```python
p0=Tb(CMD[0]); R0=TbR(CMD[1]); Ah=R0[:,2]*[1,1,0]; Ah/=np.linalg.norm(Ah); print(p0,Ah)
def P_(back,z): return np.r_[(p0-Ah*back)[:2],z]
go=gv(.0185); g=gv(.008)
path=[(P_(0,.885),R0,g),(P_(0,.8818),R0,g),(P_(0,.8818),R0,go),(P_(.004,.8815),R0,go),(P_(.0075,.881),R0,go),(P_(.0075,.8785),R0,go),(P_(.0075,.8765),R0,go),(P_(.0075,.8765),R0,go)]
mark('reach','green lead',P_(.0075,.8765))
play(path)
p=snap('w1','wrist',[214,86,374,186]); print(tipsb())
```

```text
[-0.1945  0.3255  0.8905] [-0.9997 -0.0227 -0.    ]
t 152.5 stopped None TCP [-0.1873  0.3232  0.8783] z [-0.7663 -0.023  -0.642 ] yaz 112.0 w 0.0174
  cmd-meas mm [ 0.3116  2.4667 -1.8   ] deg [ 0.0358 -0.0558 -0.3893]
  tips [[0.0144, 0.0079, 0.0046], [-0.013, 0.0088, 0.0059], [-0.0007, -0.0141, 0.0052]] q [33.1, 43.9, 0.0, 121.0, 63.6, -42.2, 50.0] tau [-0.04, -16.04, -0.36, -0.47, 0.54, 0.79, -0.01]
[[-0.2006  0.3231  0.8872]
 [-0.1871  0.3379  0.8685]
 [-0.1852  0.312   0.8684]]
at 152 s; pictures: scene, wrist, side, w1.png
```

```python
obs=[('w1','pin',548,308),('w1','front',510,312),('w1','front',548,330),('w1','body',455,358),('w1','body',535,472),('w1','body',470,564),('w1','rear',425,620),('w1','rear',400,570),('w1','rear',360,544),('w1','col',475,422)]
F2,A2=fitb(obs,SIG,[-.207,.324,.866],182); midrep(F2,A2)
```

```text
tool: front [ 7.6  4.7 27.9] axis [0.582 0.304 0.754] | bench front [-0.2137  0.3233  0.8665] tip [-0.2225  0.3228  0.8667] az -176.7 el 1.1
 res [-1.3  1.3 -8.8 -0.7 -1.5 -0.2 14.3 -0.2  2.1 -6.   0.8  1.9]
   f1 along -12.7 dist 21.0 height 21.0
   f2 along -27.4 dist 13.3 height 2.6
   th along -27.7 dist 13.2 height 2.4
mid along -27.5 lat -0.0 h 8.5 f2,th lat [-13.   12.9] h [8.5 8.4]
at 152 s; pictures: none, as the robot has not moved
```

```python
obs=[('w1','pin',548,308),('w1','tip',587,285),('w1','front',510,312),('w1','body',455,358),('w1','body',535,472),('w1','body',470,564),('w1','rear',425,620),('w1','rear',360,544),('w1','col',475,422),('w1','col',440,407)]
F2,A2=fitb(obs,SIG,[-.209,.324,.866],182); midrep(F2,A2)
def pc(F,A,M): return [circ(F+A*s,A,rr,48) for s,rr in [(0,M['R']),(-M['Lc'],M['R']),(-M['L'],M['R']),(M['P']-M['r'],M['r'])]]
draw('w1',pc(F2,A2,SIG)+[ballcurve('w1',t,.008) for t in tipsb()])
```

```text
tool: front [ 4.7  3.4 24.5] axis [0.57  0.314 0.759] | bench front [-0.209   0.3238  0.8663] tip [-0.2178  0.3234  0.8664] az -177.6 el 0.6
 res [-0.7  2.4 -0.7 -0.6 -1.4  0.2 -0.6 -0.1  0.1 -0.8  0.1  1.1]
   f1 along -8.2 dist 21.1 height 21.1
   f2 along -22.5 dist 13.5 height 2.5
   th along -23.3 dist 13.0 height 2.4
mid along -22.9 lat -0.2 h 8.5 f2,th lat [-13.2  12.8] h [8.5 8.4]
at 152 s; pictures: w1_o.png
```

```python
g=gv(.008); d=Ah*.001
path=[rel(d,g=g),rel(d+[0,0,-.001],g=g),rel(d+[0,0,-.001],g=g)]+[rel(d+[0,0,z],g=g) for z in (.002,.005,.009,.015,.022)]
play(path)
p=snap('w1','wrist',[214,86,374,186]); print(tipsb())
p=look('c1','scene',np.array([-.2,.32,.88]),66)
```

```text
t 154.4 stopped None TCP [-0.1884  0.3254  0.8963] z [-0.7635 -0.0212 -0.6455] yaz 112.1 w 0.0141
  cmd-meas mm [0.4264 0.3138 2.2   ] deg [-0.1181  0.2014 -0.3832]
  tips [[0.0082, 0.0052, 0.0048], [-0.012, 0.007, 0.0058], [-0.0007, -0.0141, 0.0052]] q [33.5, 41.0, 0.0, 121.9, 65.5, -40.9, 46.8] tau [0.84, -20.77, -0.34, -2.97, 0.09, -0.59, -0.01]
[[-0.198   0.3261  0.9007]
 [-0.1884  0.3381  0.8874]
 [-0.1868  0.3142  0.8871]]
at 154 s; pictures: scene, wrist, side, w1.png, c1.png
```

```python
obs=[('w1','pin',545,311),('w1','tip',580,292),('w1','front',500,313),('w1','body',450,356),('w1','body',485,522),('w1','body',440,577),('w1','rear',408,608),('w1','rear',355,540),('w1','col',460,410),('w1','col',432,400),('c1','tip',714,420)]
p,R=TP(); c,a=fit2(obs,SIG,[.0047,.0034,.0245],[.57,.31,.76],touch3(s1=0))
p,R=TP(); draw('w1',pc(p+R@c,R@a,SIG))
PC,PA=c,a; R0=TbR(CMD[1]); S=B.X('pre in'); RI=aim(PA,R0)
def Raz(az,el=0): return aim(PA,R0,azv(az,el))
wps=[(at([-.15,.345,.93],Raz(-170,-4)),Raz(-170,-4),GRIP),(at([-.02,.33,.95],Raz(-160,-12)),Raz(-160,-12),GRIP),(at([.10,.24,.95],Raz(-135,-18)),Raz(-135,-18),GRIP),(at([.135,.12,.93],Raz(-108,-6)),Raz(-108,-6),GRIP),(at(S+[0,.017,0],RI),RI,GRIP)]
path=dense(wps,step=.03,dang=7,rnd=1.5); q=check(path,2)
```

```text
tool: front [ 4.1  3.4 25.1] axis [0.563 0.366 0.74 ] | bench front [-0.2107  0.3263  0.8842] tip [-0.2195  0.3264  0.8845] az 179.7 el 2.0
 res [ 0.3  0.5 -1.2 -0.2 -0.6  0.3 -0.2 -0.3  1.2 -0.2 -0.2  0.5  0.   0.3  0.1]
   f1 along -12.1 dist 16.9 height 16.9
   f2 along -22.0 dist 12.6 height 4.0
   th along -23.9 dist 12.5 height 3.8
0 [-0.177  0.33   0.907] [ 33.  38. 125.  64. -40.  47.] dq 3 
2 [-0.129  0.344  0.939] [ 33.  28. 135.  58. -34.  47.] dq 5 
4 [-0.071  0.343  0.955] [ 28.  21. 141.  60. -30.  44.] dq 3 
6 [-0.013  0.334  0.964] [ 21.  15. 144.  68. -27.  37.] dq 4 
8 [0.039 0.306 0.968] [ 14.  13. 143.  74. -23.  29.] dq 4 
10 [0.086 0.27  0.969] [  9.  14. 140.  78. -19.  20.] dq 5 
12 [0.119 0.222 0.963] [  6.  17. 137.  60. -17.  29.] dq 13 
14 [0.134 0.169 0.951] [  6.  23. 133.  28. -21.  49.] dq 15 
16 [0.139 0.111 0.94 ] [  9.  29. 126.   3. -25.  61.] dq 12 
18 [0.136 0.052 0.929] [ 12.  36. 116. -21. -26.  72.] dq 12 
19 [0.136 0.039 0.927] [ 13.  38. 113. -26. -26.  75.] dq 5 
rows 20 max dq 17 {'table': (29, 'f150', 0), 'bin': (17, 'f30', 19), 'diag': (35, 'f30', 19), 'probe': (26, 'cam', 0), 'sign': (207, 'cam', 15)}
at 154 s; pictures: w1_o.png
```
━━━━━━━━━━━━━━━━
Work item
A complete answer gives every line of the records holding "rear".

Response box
obs=[('w1','pin',548,308),('w1','front',510,312),('w1','front',548,330),('w1','body',455,358),('w1','body',535,472),('w1','body',470,564),('w1','rear',425,620),('w1','rear',400,570),('w1','rear',360,544),('w1','col',475,422)]
obs=[('w1','pin',548,308),('w1','tip',587,285),('w1','front',510,312),('w1','body',455,358),('w1','body',535,472),('w1','body',470,564),('w1','rear',425,620),('w1','rear',360,544),('w1','col',475,422),('w1','col',440,407)]
obs=[('w1','pin',545,311),('w1','tip',580,292),('w1','front',500,313),('w1','body',450,356),('w1','body',485,522),('w1','body',440,577),('w1','rear',408,608),('w1','rear',355,540),('w1','col',460,410),('w1','col',432,400),('c1','tip',714,420)]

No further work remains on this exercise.